找到一处地势较高、靠近溪流的地方扎营后,凝重的气氛才略微缓和。战士们默默点燃篝火,烘烤湿透的衣物,处理着小伤口,分享着所剩不多的干粮。劫后余生的庆幸与失去战友的悲伤交织,化作无声的沉重。
秦霄坐在火堆旁,仔细感受着归墟戒的状态。戒面的乌光似乎黯淡了一丝,那種脆弱的感覺若隱若現。他必須盡快找到增強或修復它的方法,這是对抗未知威脅的關鍵。
“首领,您没事吧?”猎走过来,递过一块烤热的肉干。
“消耗大了点,休息一下就好。”秦霄接过肉干,看向猎,“这次多亏你指挥得当,兄弟们才能最大程度保全。”
猎黝黑的脸上没有得意,只有沉稳:“是兄弟们齐心。南边的东西,比鳞爪部落更诡异难缠。”他顿了顿,压低声音,“首领,我感觉那腐沼之主,似乎对您……或者对您的戒指,格外‘注意’。”
秦霄目光微动:“你也感觉到了?”
猎点头:“最后那一下,它的目标很明确。它退走时,不像单纯的忌惮,更像是一种……审视?”
秦霄沉默地咀嚼着肉干,猎的感觉与他一致。归墟戒与腐沼之主,仿佛是两种相互克制的力量。这次接触,恐怕只是开端。
“回去后,南边的防御策略必须彻底调整。”秦霄沉声道,“不能再依赖固定防线,需要机动巡逻、预警机制,以及……能克制那种堕落气息的方法。”
猎郑重应下:“明白,我们听首领的。”
一夜在不安中度过,沼泽深处隐约的异响依旧扰人心神。
第二天黎明,队伍再次启程。两天后,“新京”那依山而建的熟悉轮廓终于映入眼帘。看到家园,队伍中响起压抑的欢呼,随即又沉寂下去——他们带回了伤亡和更严峻的消息。
得到消息的老陈、水芸和柳青城早已带人在外围等候。看到减员的队伍和担架上的重伤员,众人的心都揪紧了。
柳青城第一时间上前,关切地查看秦霄,确认他并无大碍后,才松了口气,立刻指挥医疗队接手伤员。岩被迅速送往医疗区进行进一步救治。
“情况怎么样?”老陈拄着拐杖,脸色凝重地问。
秦霄将南行的经历,特别是遭遇“水沼潜伏者”和“腐沼之主”的过程,简要告知了三人。
听到那山峦般的黑影和跨越数百米攻击的触手,老陈、水芸和柳青城的脸色都变得无比严肃。他们意识到,南方潜藏着的,是一个与鳞爪部落截然不同、更加诡异强大的敌人。
“……情况就是这样。”秦霄总结道,“南边的威胁等级完全不同,我们的防御策略和资源分配必须重新规划。”
水芸眉头紧锁:“这么说,在沼泽地建立固定防线恐怕效果有限,甚至可能成为目标。”
“没错,”秦霄点头,“我们需要机动的巡逻队,有效的预警手段,以及针对那种堕落力量的克制方法。”他下意识摩挲了一下归墟戒。
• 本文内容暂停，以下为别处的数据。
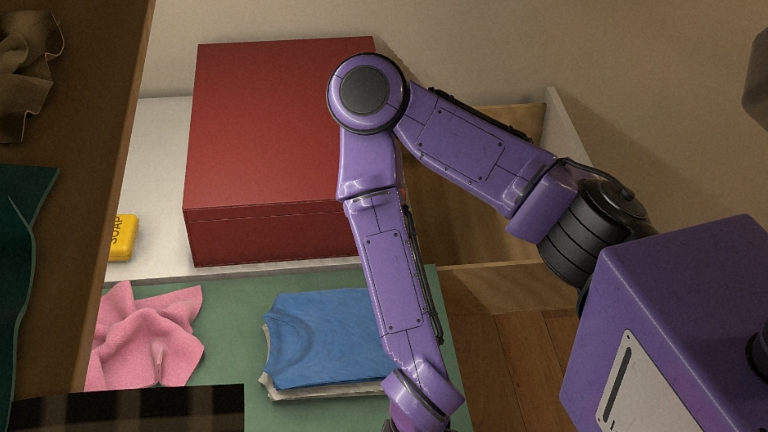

柳青城轻声道:“岩队长他们用生命换来的情报至关重要。现在最重要的是稳定人心,救治伤员,然后尽快商讨对策。”
几人一边交谈,一边走向核心区。没走多远,石锤就脸色不太好看地迎了上来。
“首领,你们可算回来了!”石锤的声音带着压抑的情绪。